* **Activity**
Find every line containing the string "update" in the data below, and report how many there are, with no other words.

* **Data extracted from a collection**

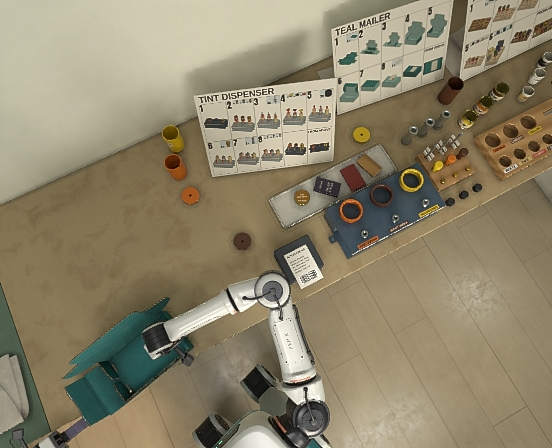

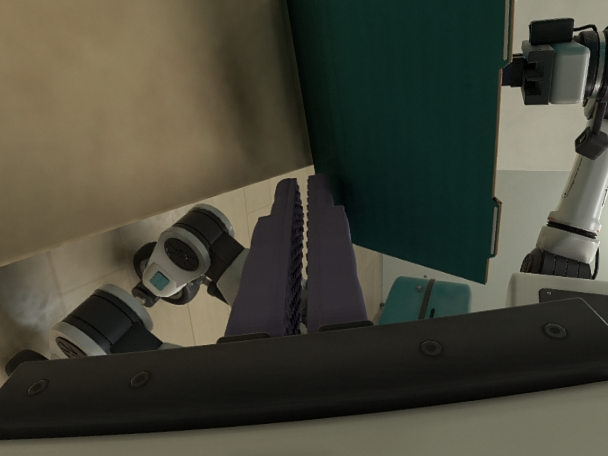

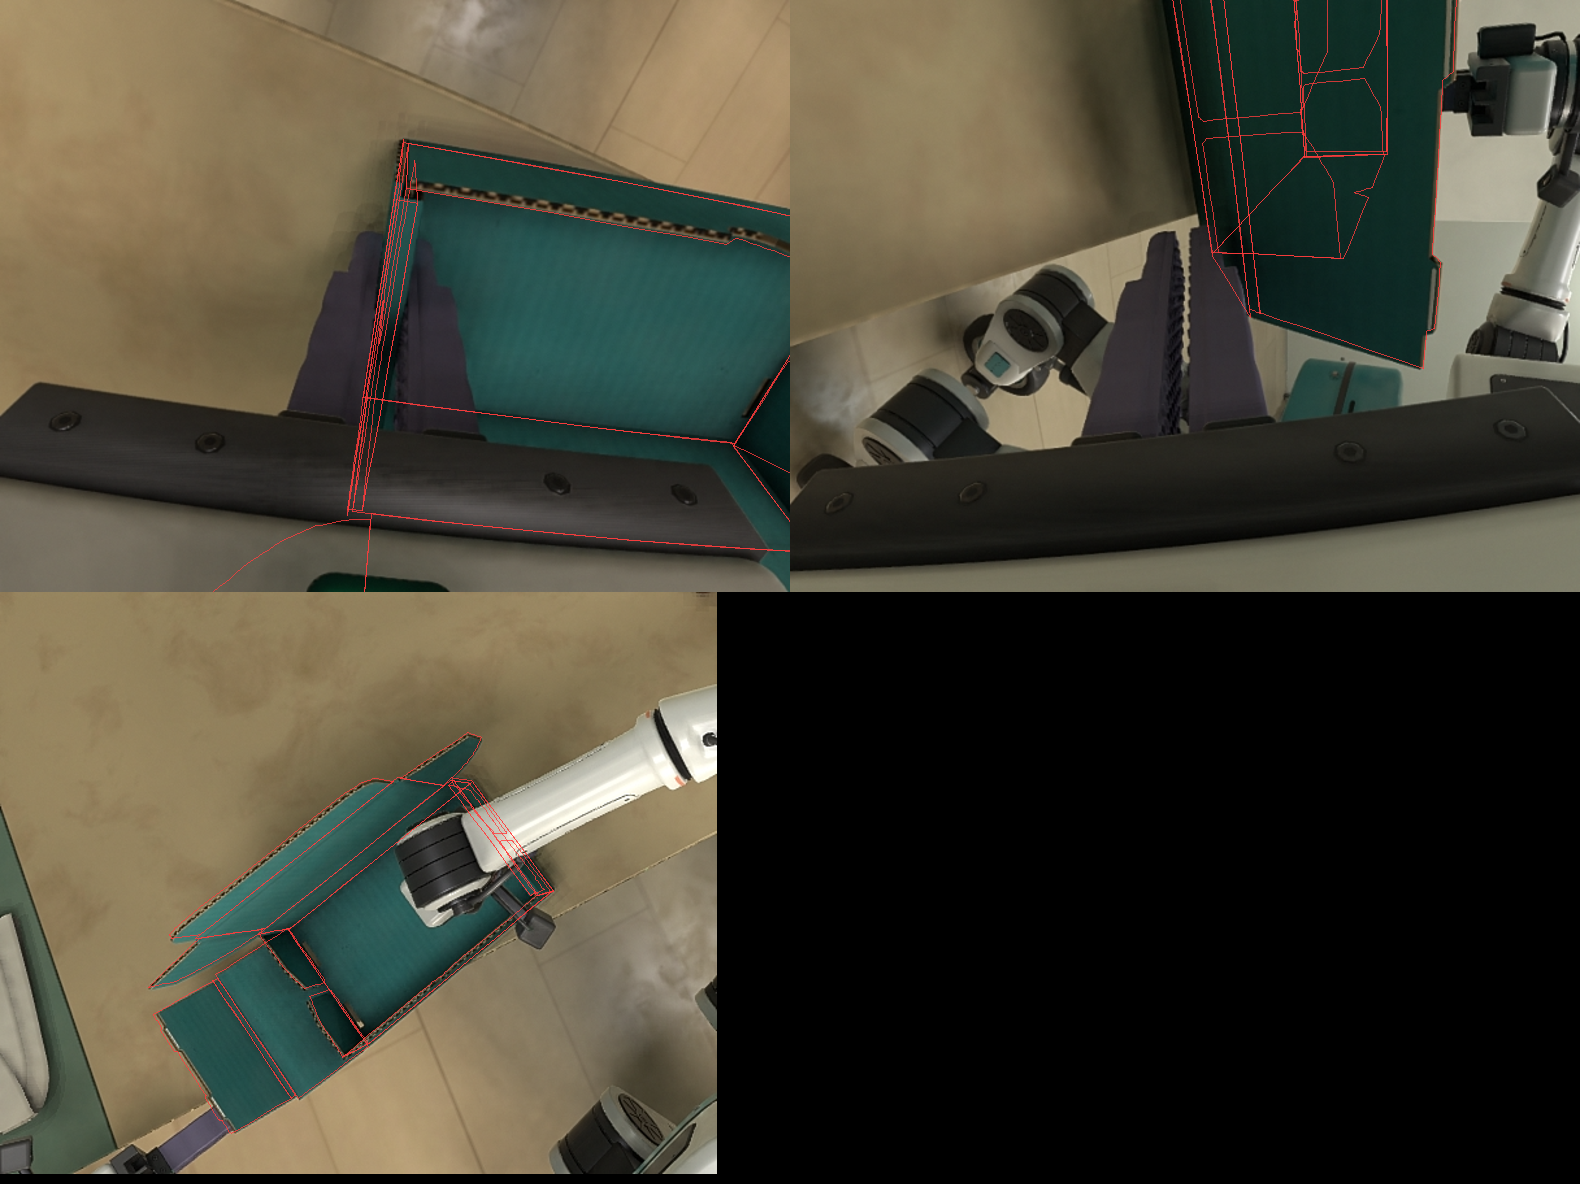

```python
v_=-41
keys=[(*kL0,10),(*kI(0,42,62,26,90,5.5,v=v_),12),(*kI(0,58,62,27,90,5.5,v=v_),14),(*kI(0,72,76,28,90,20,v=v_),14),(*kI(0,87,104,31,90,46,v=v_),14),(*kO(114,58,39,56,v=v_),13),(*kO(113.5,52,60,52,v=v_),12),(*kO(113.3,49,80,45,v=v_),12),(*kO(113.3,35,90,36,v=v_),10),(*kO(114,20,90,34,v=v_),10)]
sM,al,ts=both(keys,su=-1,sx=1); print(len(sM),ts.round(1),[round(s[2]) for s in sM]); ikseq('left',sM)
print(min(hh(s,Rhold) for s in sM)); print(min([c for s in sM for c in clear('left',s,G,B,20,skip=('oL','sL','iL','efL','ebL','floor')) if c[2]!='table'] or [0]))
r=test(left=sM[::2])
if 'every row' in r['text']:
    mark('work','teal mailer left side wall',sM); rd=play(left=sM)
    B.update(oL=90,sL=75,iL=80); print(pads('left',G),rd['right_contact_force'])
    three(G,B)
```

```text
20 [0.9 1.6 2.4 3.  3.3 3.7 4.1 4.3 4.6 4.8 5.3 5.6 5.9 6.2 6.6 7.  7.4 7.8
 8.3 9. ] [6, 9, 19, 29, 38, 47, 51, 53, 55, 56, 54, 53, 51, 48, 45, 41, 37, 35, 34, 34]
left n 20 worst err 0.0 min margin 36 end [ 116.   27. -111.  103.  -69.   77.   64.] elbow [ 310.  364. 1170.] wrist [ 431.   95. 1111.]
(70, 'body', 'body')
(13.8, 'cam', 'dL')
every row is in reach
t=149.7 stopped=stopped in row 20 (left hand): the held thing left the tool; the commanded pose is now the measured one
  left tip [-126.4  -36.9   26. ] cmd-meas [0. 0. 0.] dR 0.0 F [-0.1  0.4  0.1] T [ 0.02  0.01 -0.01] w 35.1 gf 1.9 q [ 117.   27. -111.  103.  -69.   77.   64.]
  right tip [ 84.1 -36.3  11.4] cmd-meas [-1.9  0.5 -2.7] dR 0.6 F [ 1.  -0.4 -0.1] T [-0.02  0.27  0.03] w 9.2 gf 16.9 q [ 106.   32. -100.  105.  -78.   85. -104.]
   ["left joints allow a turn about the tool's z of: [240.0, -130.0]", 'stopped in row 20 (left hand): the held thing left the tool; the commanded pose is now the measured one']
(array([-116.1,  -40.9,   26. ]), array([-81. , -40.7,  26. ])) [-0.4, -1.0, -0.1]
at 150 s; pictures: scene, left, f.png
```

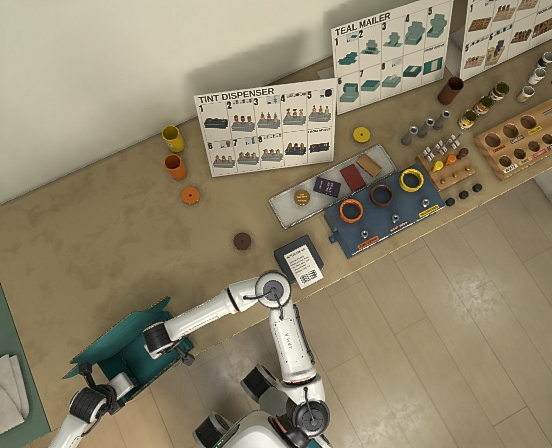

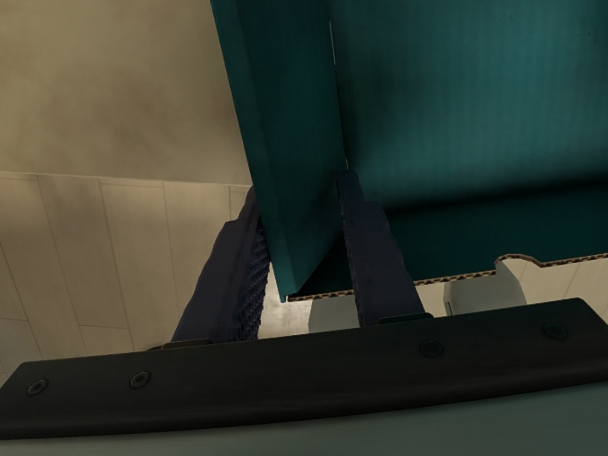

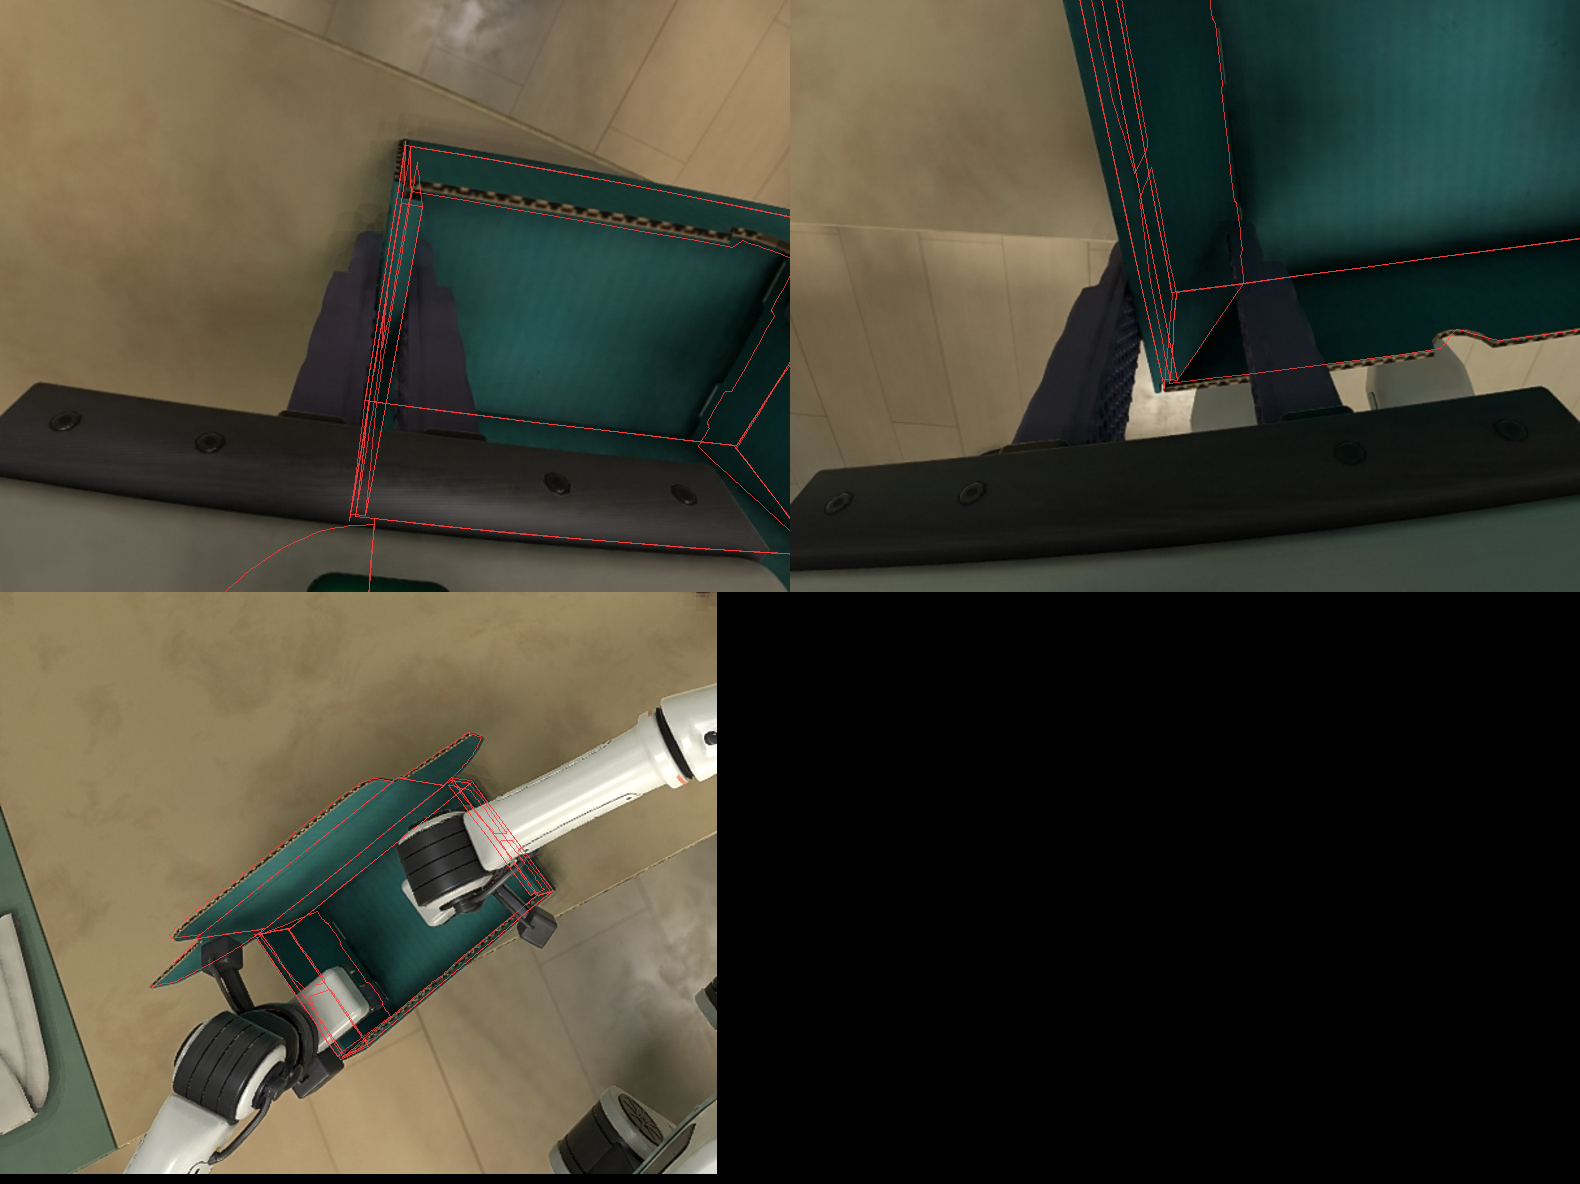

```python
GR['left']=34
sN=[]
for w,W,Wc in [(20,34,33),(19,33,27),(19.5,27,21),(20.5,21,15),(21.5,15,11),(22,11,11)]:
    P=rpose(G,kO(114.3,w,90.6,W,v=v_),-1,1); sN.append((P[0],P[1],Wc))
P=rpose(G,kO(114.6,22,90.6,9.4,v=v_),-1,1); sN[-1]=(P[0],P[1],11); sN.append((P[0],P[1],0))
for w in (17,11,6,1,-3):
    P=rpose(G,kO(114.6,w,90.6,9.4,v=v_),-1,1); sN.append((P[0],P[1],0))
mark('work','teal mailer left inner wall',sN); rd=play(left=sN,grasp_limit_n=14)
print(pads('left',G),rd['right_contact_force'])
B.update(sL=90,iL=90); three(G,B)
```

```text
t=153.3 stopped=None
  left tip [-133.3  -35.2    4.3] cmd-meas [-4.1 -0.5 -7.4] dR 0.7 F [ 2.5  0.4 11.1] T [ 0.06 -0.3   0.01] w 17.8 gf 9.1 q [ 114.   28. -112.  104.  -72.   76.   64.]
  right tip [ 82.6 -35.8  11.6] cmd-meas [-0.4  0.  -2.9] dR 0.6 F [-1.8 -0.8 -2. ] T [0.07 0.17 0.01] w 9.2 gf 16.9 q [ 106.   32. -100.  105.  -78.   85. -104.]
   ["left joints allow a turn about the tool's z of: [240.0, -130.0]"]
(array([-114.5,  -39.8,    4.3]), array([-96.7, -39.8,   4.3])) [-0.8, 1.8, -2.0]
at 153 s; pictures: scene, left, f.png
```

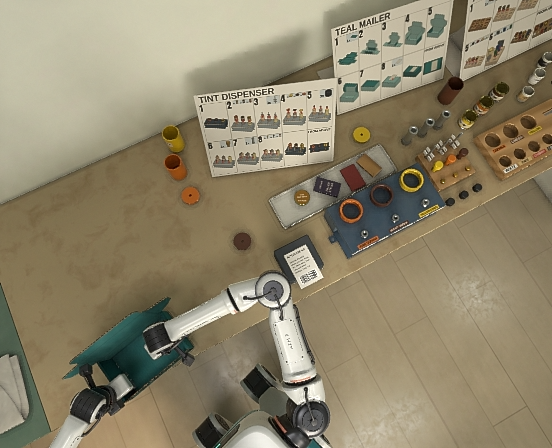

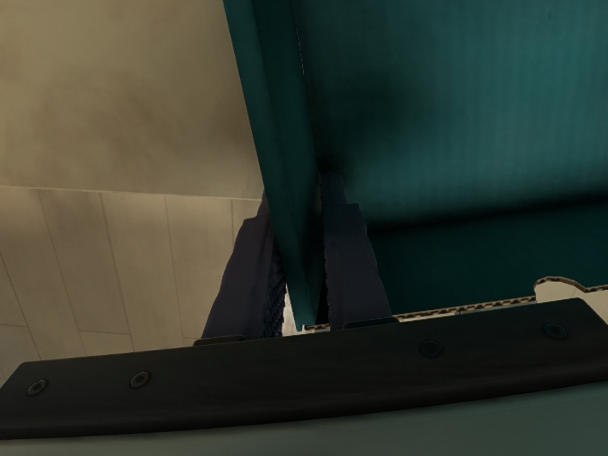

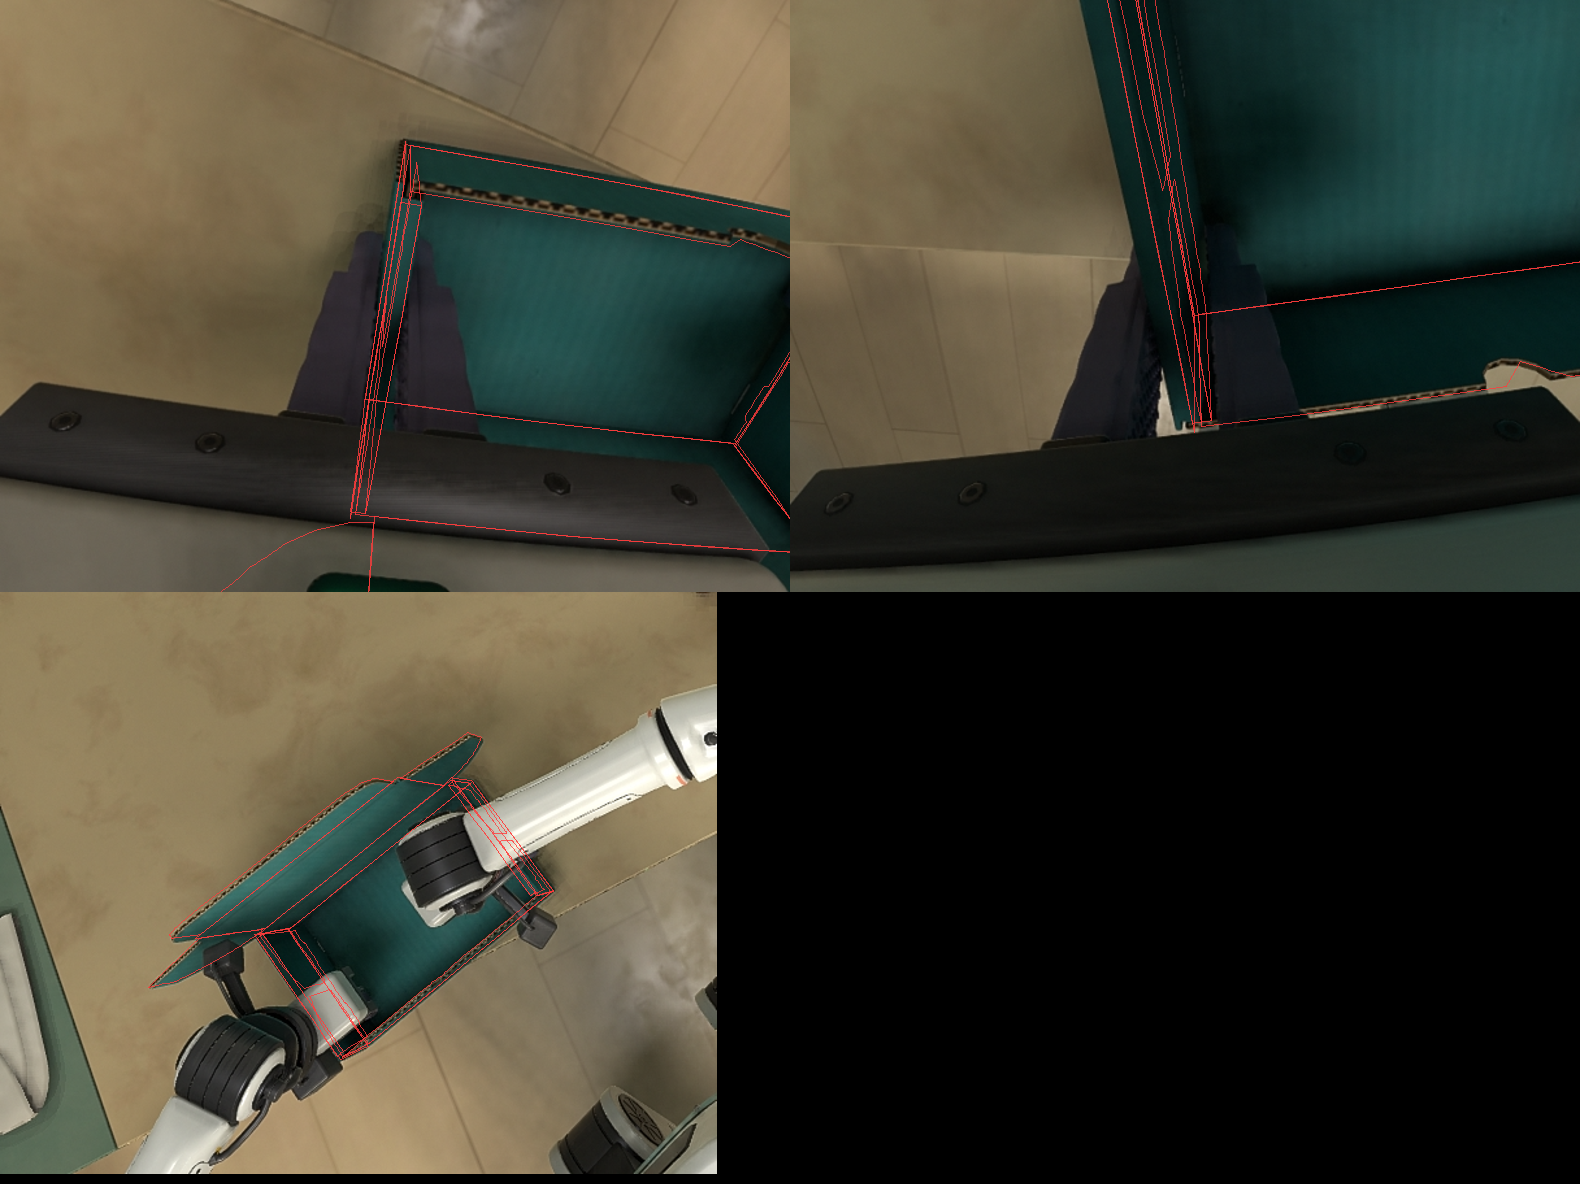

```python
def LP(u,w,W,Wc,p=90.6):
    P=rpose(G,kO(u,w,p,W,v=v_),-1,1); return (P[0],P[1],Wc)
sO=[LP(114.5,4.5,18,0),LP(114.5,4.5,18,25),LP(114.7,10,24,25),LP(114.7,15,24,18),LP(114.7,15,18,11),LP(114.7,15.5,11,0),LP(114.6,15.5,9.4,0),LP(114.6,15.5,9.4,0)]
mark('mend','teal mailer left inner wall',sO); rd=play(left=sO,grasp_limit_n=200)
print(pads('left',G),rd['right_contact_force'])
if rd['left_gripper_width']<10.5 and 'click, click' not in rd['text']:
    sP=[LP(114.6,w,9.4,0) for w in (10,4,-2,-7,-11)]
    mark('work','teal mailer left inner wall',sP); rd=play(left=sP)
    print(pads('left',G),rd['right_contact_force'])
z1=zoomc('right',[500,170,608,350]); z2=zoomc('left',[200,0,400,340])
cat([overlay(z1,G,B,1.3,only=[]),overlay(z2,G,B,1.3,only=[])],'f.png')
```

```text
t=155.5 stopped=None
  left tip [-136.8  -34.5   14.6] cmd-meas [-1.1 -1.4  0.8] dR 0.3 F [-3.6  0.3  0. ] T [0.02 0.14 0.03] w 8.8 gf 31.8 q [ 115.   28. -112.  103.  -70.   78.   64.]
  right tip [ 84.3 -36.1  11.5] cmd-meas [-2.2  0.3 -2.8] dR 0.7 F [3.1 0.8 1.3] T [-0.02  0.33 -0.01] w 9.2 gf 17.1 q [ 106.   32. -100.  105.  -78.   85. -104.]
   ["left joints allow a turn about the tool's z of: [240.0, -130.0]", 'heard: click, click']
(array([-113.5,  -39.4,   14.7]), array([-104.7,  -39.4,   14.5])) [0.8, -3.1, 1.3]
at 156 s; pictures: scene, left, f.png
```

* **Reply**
2